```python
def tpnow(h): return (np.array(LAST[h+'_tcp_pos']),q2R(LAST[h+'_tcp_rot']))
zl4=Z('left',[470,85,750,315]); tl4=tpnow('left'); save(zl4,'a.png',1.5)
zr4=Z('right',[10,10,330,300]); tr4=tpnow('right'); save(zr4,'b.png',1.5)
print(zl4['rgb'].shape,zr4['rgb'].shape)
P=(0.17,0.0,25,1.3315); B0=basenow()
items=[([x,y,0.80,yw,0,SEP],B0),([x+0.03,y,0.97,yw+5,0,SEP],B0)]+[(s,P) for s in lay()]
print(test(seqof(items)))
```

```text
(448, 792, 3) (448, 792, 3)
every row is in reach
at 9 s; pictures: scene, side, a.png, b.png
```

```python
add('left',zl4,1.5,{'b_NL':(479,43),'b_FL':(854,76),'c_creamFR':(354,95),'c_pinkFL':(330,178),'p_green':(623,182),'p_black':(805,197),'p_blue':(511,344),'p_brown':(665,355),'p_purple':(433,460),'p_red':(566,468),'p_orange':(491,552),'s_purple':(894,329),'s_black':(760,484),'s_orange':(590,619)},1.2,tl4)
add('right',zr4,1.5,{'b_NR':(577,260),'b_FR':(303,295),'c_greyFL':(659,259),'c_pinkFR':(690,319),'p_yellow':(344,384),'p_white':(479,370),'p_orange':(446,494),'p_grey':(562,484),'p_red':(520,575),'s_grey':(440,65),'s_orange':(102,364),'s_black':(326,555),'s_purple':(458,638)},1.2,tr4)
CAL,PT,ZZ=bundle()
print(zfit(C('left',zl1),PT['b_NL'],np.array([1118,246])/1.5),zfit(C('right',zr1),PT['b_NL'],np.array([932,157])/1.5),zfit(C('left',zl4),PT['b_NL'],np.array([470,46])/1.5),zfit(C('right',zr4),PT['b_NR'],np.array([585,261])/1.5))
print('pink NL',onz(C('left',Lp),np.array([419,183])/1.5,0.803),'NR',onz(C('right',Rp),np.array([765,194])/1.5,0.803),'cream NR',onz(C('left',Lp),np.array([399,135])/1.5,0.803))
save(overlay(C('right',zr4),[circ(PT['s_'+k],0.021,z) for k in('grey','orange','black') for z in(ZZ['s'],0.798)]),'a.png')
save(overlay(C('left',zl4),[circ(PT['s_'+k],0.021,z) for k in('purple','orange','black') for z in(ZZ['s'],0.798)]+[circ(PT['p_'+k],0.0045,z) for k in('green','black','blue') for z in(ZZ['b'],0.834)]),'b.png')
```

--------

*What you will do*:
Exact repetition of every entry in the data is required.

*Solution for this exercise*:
```python
def tpnow(h): return (np.array(LAST[h+'_tcp_pos']),q2R(LAST[h+'_tcp_rot']))
zl4=Z('left',[470,85,750,315]); tl4=tpnow('left'); save(zl4,'a.png',1.5)
zr4=Z('right',[10,10,330,300]); tr4=tpnow('right'); save(zr4,'b.png',1.5)
print(zl4['rgb'].shape,zr4['rgb'].shape)
P=(0.17,0.0,25,1.3315); B0=basenow()
items=[([x,y,0.80,yw,0,SEP],B0),([x+0.03,y,0.97,yw+5,0,SEP],B0)]+[(s,P) for s in lay()]
print(test(seqof(items)))
```

```text
(448, 792, 3) (448, 792, 3)
every row is in reach
at 9 s; pictures: scene, side, a.png, b.png
```

```python
add('left',zl4,1.5,{'b_NL':(479,43),'b_FL':(854,76),'c_creamFR':(354,95),'c_pinkFL':(330,178),'p_green':(623,182),'p_black':(805,197),'p_blue':(511,344),'p_brown':(665,355),'p_purple':(433,460),'p_red':(566,468),'p_orange':(491,552),'s_purple':(894,329),'s_black':(760,484),'s_orange':(590,619)},1.2,tl4)
add('right',zr4,1.5,{'b_NR':(577,260),'b_FR':(303,295),'c_greyFL':(659,259),'c_pinkFR':(690,319),'p_yellow':(344,384),'p_white':(479,370),'p_orange':(446,494),'p_grey':(562,484),'p_red':(520,575),'s_grey':(440,65),'s_orange':(102,364),'s_black':(326,555),'s_purple':(458,638)},1.2,tr4)
CAL,PT,ZZ=bundle()
print(zfit(C('left',zl1),PT['b_NL'],np.array([1118,246])/1.5),zfit(C('right',zr1),PT['b_NL'],np.array([932,157])/1.5),zfit(C('left',zl4),PT['b_NL'],np.array([470,46])/1.5),zfit(C('right',zr4),PT['b_NR'],np.array([585,261])/1.5))
print('pink NL',onz(C('left',Lp),np.array([419,183])/1.5,0.803),'NR',onz(C('right',Rp),np.array([765,194])/1.5,0.803),'cream NR',onz(C('left',Lp),np.array([399,135])/1.5,0.803))
save(overlay(C('right',zr4),[circ(PT['s_'+k],0.021,z) for k in('grey','orange','black') for z in(ZZ['s'],0.798)]),'a.png')
save(overlay(C('left',zl4),[circ(PT['s_'+k],0.021,z) for k in('purple','orange','black') for z in(ZZ['s'],0.798)]+[circ(PT['p_'+k],0.0045,z) for k in('green','black','blue') for z in(ZZ['b'],0.834)]),'b.png')
```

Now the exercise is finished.